Book Review: Spark and the League of Ursus

Spark and the League of Ursus

“Bears serve. Bears watch. Bears Protect. Always and Forever.”

When I hear a book being touted as “Toy Story meets Stranger Things,” I’m going to give it a shot. The problem with comparisons though is that they are not always accurate, and thus they can be misleading. Not always, but in this particular instance I was certainly hoping for more than what I actually got.

SUMMARY: Spark is not your average teddy bear. She’s soft and cuddly, sure, but she’s also a fierce warrior. At night she fulfills her sacred duty: to protect the household from monsters. But Spark’s owner Loretta is growing up and thinks she doesn’t need her old teddy anymore. When a monster unlike any other descends on the quiet home, everything changes. Children are going missing, and the monster wants Loretta next. Only Spark can stop it. She must call upon the ancient League of Ursus—a secret alliance of teddy bears who are pledged to protect their human friends. Together with an Amazon-princess doll and a timid sock monkey, the bears are all that stands between our world and the one that lies beneath. It will be a heroic chapter in the history of the League . . . if the bears live to tell the tale.

Safe. Simplistic. Bland. Meh.

Those are some of the words that come to mind when I think back on my reading of Spark. The further I get from it the more I feel disinterested by it.
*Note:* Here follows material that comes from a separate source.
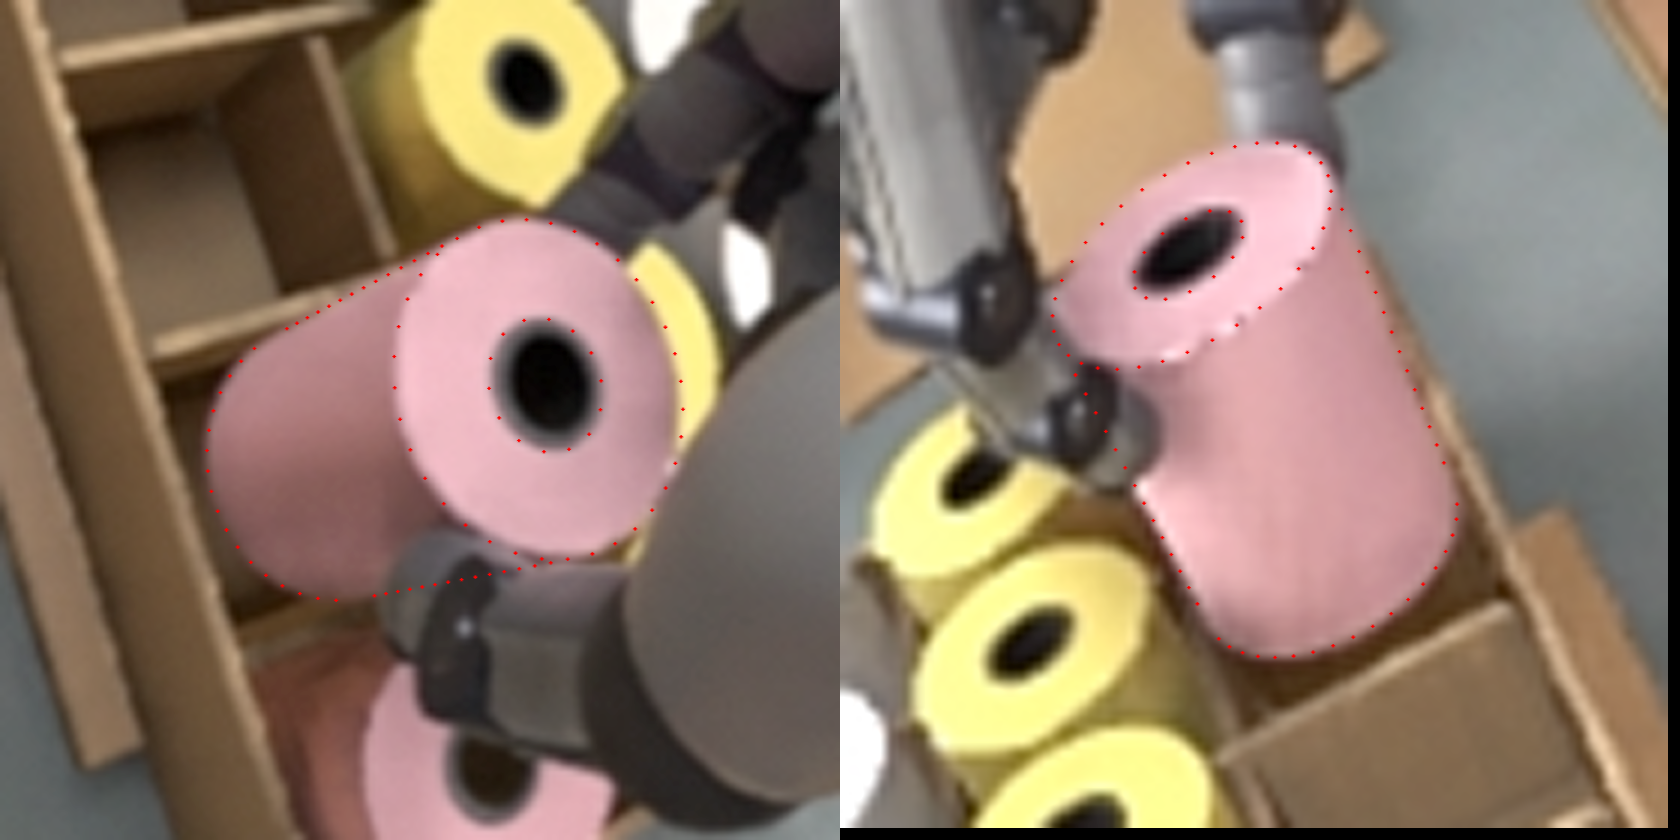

It’s not a bad book by any means. The writing is adept, the story structure is sound, the background lore is interesting, and the characters are fairly dynamic. Yet, I never found myself fully invested in it whilst reading. And I’m still struggling to put my finger on exactly why.

Unlike Toy Story, I didn’t feel emotionally connected to any of these characters. It has its poignant moments, but for most of the book I was just turning pages and my heart wasn’t into it. And unlike Stranger Things, the monsters were less than terrifying and the action scenes less than gripping. It’s hitting the right beats for the story, but not knocking them out of the park or do anything unique. I really enjoy YA horror, but this one wasn’t nearly scary or profound enough for me to sink my teeth into.